An overly broad definition of AI combined with heavy-handed regulations “could inadvertently impose stringent regulatory obligations on common practices that have minimal, if any, adverse impacts on consumer welfare or privacy interests,” according to a recent article by the International Center for Law and Economics. “Small and medium-sized enterprises, in particular, would face significant uncertainty and disproportionately high compliance burdens,” it said. “Indeed, smaller firms already rely heavily on low-risk AI applications to boost productivity and maintain competitiveness in an increasingly technology-driven marketplace.”
The Michigan Chamber of Commerce has concerns, too. “While Michigan HB 4668 is well-intentioned in seeking to address real concerns around AI misuse, it places overly burdensome and impractical requirements on developers. The MI Chamber emphasized that rather than having individual states pass their own AI regulations — risking a patchwork of conflicting and duplicative rules across the country — this issue should be addressed through federal legislation.”

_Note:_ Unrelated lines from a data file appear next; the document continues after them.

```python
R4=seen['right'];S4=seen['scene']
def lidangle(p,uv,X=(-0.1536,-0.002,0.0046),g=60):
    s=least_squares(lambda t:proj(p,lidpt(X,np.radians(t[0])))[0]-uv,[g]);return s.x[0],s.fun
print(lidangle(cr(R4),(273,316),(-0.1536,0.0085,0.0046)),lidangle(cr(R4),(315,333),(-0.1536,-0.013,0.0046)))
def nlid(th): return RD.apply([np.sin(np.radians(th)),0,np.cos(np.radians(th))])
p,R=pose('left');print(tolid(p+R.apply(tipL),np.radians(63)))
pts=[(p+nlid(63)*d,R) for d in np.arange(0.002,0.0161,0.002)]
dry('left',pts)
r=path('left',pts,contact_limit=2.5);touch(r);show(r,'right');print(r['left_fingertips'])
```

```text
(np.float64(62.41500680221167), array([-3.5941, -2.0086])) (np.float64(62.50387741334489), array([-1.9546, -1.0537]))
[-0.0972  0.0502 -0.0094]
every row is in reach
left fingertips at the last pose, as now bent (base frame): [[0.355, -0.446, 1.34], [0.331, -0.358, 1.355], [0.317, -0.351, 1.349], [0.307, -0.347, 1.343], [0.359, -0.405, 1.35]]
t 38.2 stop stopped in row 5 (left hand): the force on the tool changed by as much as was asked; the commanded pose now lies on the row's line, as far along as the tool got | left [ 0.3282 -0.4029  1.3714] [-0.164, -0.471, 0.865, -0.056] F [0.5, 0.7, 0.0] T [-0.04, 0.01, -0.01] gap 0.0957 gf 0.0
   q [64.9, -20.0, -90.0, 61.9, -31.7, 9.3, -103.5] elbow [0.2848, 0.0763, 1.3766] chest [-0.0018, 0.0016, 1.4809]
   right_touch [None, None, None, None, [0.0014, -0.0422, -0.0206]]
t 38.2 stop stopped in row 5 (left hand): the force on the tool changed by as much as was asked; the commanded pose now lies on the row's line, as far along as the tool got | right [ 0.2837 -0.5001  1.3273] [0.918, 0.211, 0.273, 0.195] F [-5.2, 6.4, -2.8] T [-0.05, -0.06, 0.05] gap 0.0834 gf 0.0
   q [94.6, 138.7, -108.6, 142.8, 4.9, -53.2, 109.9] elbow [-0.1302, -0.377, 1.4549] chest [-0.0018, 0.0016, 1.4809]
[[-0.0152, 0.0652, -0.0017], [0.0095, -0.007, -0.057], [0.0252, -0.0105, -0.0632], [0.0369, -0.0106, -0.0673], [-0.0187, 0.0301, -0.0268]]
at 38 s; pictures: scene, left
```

These bills create penalties for things are already illegal. Frauds, scams, defamation, illegal discrimination, and anti-competitive business conduct violate the law regardless of whether AI was used in the process. Thus, it is not clear how victims of illegal conduct will benefit from these proposed AI laws. One group that would benefit greatly, though, is trial attorney bar. Some attorneys would reap new business opportunities by defending clients against prosecutions under HB 4667. Others would gain by bringing class action lawsuits for failing to comply with all the new regulatory requirements under HB 4668, which would apply regardless of whether anyone is actually harmed.

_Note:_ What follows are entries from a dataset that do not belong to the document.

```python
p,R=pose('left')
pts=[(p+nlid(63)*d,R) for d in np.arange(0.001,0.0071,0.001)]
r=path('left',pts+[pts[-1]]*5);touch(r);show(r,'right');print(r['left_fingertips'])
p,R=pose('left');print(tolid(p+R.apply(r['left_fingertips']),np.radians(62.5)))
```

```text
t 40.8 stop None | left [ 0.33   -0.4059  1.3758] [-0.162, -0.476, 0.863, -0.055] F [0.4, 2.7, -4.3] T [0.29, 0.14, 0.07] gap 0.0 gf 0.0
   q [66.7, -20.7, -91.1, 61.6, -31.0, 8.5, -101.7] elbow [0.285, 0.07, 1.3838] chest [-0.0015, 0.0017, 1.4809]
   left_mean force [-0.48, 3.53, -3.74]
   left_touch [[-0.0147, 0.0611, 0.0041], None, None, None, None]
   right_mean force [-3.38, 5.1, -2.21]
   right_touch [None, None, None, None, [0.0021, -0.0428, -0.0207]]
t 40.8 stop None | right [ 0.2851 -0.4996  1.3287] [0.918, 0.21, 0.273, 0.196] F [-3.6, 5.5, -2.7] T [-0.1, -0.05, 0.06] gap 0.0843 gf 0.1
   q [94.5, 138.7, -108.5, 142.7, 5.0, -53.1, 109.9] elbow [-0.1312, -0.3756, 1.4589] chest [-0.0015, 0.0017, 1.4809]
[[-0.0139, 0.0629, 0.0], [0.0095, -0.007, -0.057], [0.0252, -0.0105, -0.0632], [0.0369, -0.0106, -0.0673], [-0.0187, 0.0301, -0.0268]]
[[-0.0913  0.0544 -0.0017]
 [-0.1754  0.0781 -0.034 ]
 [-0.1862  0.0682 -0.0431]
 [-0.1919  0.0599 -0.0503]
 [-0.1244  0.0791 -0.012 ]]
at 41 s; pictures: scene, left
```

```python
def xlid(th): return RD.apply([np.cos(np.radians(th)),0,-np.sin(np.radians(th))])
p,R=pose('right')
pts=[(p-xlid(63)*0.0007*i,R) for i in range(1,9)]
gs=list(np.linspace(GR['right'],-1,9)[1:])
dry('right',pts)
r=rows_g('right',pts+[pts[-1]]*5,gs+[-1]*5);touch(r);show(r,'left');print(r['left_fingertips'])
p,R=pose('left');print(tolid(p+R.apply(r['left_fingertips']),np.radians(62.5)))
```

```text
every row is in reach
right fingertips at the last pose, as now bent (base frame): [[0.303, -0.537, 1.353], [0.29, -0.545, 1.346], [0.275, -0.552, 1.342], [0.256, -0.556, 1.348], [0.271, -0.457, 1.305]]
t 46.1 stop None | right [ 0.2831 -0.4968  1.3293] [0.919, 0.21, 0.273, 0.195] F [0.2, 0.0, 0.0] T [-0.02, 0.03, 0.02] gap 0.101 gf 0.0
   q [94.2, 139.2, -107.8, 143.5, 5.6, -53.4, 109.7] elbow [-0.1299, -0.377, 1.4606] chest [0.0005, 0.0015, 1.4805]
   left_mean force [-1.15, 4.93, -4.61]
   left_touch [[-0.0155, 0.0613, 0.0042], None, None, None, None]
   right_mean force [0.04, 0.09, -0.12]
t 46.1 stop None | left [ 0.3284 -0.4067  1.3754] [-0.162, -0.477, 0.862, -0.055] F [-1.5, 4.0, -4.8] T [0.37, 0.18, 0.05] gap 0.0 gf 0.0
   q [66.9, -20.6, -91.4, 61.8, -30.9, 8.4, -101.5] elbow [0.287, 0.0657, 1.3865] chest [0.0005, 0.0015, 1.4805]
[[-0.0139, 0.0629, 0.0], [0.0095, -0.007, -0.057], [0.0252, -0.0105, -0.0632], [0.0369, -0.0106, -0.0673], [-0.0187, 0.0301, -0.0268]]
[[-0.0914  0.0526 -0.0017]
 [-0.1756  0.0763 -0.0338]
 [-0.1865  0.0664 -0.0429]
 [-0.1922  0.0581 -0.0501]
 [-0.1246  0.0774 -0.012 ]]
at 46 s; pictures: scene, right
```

HB 4667 and 4668 follow the regulatory approach of President Joe Biden’s much-criticized 2023 AI executive order, which in the words of analyst Kristin Stout, “sees dangers around every virtual corner” and imposes “regulations born of fear [that] threaten to derail beneficial innovation.” The Biden AI executive order states that the administration “places the highest urgency on governing the development and use of AI safely and responsibly.” President Donald Trump rejected this kind of government-directed approach to AI development when he repealed the Biden AI executive order in his first week in office.
On July 23, Trump issued his own AI executive order, “Winning the Race: America’s AI Action Plan.” The new executive order stresses that cybersecurity, technological innovation, and infrastructure construction are not opposing or wholly separate efforts, but rather complementary objectives to be achieved in tandem. The proposed Michigan laws, by contrast, fail to take into account the importance of promoting technological innovation. Instead, they focus solely on imposing regulatory restrictions and punitive punishments.

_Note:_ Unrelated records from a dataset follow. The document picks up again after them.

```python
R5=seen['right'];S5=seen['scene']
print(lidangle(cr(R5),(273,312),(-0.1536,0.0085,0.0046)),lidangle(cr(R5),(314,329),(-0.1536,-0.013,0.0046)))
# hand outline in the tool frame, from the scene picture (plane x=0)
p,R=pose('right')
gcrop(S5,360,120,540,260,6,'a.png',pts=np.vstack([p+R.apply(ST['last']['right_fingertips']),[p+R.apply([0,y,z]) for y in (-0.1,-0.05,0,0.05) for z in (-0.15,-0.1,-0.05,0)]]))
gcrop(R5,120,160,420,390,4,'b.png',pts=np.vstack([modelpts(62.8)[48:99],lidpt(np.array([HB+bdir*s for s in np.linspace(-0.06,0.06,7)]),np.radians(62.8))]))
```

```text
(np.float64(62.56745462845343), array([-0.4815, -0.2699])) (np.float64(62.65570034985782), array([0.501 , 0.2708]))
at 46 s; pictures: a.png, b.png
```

American companies are already struggling with excessive state and local mandates, dubbed the “Sacramento Effect” for California’s misadventures in regulating AI. This places our most innovative companies at a competitive disadvantage with foreign competitors and undercuts efforts to stay ahead of China in the race for AI supremacy. HB 4667 and 4668 would add an unwelcome “Lansing Effect” to the most innovative companies in Michigan and give them an incentive to relocate to a more welcoming state, or even another country.